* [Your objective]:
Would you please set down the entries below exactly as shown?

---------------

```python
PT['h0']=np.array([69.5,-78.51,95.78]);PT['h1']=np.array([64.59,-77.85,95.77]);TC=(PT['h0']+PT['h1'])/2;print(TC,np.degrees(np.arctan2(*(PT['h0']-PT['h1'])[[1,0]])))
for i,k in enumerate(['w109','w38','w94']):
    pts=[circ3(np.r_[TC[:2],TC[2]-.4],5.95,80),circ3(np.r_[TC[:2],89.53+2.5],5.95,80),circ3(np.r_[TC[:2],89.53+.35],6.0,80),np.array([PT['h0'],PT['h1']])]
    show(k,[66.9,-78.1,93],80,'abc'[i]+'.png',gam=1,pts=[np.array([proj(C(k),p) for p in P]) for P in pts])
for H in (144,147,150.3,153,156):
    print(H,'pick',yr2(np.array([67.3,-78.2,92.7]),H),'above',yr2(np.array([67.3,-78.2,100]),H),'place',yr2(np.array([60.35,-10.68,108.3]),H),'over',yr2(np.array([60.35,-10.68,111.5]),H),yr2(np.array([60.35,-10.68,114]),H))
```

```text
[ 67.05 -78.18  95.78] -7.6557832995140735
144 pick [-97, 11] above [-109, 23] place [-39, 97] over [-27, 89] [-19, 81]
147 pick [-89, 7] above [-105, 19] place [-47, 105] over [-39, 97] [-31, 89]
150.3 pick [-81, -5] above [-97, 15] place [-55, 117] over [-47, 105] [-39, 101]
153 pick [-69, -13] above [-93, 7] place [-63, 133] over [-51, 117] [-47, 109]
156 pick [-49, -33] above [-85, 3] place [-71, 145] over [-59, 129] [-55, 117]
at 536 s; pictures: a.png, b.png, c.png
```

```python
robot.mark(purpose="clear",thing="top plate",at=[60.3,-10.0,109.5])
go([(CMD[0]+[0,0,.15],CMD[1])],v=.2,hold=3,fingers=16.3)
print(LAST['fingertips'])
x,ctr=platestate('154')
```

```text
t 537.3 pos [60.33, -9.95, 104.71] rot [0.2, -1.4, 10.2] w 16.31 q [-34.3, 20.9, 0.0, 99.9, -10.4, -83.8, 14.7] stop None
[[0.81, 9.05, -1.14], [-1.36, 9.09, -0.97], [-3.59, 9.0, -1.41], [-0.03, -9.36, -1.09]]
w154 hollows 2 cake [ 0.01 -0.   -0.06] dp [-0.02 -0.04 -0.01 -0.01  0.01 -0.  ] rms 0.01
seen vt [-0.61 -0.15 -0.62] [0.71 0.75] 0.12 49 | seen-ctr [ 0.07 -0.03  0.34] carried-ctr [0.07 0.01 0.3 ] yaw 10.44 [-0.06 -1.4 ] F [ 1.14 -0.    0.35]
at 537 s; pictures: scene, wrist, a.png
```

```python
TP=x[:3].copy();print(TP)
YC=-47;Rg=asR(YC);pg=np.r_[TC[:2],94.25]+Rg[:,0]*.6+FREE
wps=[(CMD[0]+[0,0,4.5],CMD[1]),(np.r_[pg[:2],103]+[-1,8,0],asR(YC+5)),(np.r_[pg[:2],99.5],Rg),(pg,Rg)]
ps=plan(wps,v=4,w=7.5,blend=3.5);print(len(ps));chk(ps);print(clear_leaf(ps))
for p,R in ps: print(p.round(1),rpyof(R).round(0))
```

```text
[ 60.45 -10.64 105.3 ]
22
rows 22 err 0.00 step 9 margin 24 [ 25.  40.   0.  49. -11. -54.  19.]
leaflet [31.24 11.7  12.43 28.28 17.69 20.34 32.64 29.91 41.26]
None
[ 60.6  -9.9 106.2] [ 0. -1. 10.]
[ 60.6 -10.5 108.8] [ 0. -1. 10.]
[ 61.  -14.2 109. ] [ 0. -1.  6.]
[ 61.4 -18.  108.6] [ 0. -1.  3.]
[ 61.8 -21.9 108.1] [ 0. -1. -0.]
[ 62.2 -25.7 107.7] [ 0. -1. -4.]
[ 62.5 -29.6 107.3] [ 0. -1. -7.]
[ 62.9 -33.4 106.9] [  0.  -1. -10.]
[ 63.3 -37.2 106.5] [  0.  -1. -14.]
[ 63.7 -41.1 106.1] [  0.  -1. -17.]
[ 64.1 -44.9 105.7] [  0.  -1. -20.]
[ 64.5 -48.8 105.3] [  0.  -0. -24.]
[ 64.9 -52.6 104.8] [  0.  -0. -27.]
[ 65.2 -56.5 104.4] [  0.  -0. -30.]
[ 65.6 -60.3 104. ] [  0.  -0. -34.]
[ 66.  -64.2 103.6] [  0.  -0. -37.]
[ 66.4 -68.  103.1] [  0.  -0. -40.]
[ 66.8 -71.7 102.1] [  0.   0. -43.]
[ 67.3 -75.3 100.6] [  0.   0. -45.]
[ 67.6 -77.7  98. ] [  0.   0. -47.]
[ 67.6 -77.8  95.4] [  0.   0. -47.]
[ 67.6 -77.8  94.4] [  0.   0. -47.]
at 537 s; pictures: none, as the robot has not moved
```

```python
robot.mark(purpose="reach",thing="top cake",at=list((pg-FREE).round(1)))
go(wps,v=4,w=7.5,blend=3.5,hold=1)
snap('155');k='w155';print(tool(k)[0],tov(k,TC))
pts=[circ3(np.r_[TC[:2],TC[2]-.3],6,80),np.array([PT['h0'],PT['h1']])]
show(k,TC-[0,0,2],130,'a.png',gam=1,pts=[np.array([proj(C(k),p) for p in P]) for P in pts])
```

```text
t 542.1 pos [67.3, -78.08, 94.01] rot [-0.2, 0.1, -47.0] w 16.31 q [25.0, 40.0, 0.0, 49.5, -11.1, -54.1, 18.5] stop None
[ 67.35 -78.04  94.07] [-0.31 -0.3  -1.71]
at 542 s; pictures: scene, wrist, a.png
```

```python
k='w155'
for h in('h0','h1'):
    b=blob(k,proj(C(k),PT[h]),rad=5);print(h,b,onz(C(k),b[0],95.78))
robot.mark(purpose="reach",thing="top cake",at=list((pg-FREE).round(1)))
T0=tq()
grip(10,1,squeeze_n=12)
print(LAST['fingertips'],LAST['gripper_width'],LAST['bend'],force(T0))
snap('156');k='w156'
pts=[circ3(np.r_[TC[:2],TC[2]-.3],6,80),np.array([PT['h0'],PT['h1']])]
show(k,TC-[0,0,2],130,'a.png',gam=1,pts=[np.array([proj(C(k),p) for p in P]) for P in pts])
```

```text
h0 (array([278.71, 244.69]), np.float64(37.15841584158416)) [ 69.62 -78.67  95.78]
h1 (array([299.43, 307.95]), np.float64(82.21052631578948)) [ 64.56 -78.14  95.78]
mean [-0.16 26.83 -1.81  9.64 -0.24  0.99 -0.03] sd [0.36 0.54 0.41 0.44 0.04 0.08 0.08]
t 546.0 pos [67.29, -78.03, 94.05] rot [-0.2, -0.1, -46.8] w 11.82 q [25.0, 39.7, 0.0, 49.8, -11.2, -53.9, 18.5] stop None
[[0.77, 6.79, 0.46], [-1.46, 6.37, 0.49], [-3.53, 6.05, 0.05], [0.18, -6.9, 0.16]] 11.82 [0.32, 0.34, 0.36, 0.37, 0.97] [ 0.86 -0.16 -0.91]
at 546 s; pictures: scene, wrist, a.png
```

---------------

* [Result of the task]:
```python
PT['h0']=np.array([69.5,-78.51,95.78]);PT['h1']=np.array([64.59,-77.85,95.77]);TC=(PT['h0']+PT['h1'])/2;print(TC,np.degrees(np.arctan2(*(PT['h0']-PT['h1'])[[1,0]])))
for i,k in enumerate(['w109','w38','w94']):
    pts=[circ3(np.r_[TC[:2],TC[2]-.4],5.95,80),circ3(np.r_[TC[:2],89.53+2.5],5.95,80),circ3(np.r_[TC[:2],89.53+.35],6.0,80),np.array([PT['h0'],PT['h1']])]
    show(k,[66.9,-78.1,93],80,'abc'[i]+'.png',gam=1,pts=[np.array([proj(C(k),p) for p in P]) for P in pts])
for H in (144,147,150.3,153,156):
    print(H,'pick',yr2(np.array([67.3,-78.2,92.7]),H),'above',yr2(np.array([67.3,-78.2,100]),H),'place',yr2(np.array([60.35,-10.68,108.3]),H),'over',yr2(np.array([60.35,-10.68,111.5]),H),yr2(np.array([60.35,-10.68,114]),H))
```

```text
[ 67.05 -78.18  95.78] -7.6557832995140735
144 pick [-97, 11] above [-109, 23] place [-39, 97] over [-27, 89] [-19, 81]
147 pick [-89, 7] above [-105, 19] place [-47, 105] over [-39, 97] [-31, 89]
150.3 pick [-81, -5] above [-97, 15] place [-55, 117] over [-47, 105] [-39, 101]
153 pick [-69, -13] above [-93, 7] place [-63, 133] over [-51, 117] [-47, 109]
156 pick [-49, -33] above [-85, 3] place [-71, 145] over [-59, 129] [-55, 117]
at 536 s; pictures: a.png, b.png, c.png
```

```python
robot.mark(purpose="clear",thing="top plate",at=[60.3,-10.0,109.5])
go([(CMD[0]+[0,0,.15],CMD[1])],v=.2,hold=3,fingers=16.3)
print(LAST['fingertips'])
x,ctr=platestate('154')
```

```text
t 537.3 pos [60.33, -9.95, 104.71] rot [0.2, -1.4, 10.2] w 16.31 q [-34.3, 20.9, 0.0, 99.9, -10.4, -83.8, 14.7] stop None
[[0.81, 9.05, -1.14], [-1.36, 9.09, -0.97], [-3.59, 9.0, -1.41], [-0.03, -9.36, -1.09]]
w154 hollows 2 cake [ 0.01 -0.   -0.06] dp [-0.02 -0.04 -0.01 -0.01  0.01 -0.  ] rms 0.01
seen vt [-0.61 -0.15 -0.62] [0.71 0.75] 0.12 49 | seen-ctr [ 0.07 -0.03  0.34] carried-ctr [0.07 0.01 0.3 ] yaw 10.44 [-0.06 -1.4 ] F [ 1.14 -0.    0.35]
at 537 s; pictures: scene, wrist, a.png
```

```python
TP=x[:3].copy();print(TP)
YC=-47;Rg=asR(YC);pg=np.r_[TC[:2],94.25]+Rg[:,0]*.6+FREE
wps=[(CMD[0]+[0,0,4.5],CMD[1]),(np.r_[pg[:2],103]+[-1,8,0],asR(YC+5)),(np.r_[pg[:2],99.5],Rg),(pg,Rg)]
ps=plan(wps,v=4,w=7.5,blend=3.5);print(len(ps));chk(ps);print(clear_leaf(ps))
for p,R in ps: print(p.round(1),rpyof(R).round(0))
```

```text
[ 60.45 -10.64 105.3 ]
22
rows 22 err 0.00 step 9 margin 24 [ 25.  40.   0.  49. -11. -54.  19.]
leaflet [31.24 11.7  12.43 28.28 17.69 20.34 32.64 29.91 41.26]
None
[ 60.6  -9.9 106.2] [ 0. -1. 10.]
[ 60.6 -10.5 108.8] [ 0. -1. 10.]
[ 61.  -14.2 109. ] [ 0. -1.  6.]
[ 61.4 -18.  108.6] [ 0. -1.  3.]
[ 61.8 -21.9 108.1] [ 0. -1. -0.]
[ 62.2 -25.7 107.7] [ 0. -1. -4.]
[ 62.5 -29.6 107.3] [ 0. -1. -7.]
[ 62.9 -33.4 106.9] [  0.  -1. -10.]
[ 63.3 -37.2 106.5] [  0.  -1. -14.]
[ 63.7 -41.1 106.1] [  0.  -1. -17.]
[ 64.1 -44.9 105.7] [  0.  -1. -20.]
[ 64.5 -48.8 105.3] [  0.  -0. -24.]
[ 64.9 -52.6 104.8] [  0.  -0. -27.]
[ 65.2 -56.5 104.4] [  0.  -0. -30.]
[ 65.6 -60.3 104. ] [  0.  -0. -34.]
[ 66.  -64.2 103.6] [  0.  -0. -37.]
[ 66.4 -68.  103.1] [  0.  -0. -40.]
[ 66.8 -71.7 102.1] [  0.   0. -43.]
[ 67.3 -75.3 100.6] [  0.   0. -45.]
[ 67.6 -77.7  98. ] [  0.   0. -47.]
[ 67.6 -77.8  95.4] [  0.   0. -47.]
[ 67.6 -77.8  94.4] [  0.   0. -47.]
at 537 s; pictures: none, as the robot has not moved
```

```python
robot.mark(purpose="reach",thing="top cake",at=list((pg-FREE).round(1)))
go(wps,v=4,w=7.5,blend=3.5,hold=1)
snap('155');k='w155';print(tool(k)[0],tov(k,TC))
pts=[circ3(np.r_[TC[:2],TC[2]-.3],6,80),np.array([PT['h0'],PT['h1']])]
show(k,TC-[0,0,2],130,'a.png',gam=1,pts=[np.array([proj(C(k),p) for p in P]) for P in pts])
```

```text
t 542.1 pos [67.3, -78.08, 94.01] rot [-0.2, 0.1, -47.0] w 16.31 q [25.0, 40.0, 0.0, 49.5, -11.1, -54.1, 18.5] stop None
[ 67.35 -78.04  94.07] [-0.31 -0.3  -1.71]
at 542 s; pictures: scene, wrist, a.png
```

```python
k='w155'
for h in('h0','h1'):
    b=blob(k,proj(C(k),PT[h]),rad=5);print(h,b,onz(C(k),b[0],95.78))
robot.mark(purpose="reach",thing="top cake",at=list((pg-FREE).round(1)))
T0=tq()
grip(10,1,squeeze_n=12)
print(LAST['fingertips'],LAST['gripper_width'],LAST['bend'],force(T0))
snap('156');k='w156'
pts=[circ3(np.r_[TC[:2],TC[2]-.3],6,80),np.array([PT['h0'],PT['h1']])]
show(k,TC-[0,0,2],130,'a.png',gam=1,pts=[np.array([proj(C(k),p) for p in P]) for P in pts])
```

```text
h0 (array([278.71, 244.69]), np.float64(37.15841584158416)) [ 69.62 -78.67  95.78]
h1 (array([299.43, 307.95]), np.float64(82.21052631578948)) [ 64.56 -78.14  95.78]
mean [-0.16 26.83 -1.81  9.64 -0.24  0.99 -0.03] sd [0.36 0.54 0.41 0.44 0.04 0.08 0.08]
t 546.0 pos [67.29, -78.03, 94.05] rot [-0.2, -0.1, -46.8] w 11.82 q [25.0, 39.7, 0.0, 49.8, -11.2, -53.9, 18.5] stop None
[[0.77, 6.79, 0.46], [-1.46, 6.37, 0.49], [-3.53, 6.05, 0.05], [0.18, -6.9, 0.16]] 11.82 [0.32, 0.34, 0.36, 0.37, 0.97] [ 0.86 -0.16 -0.91]
at 546 s; pictures: scene, wrist, a.png
```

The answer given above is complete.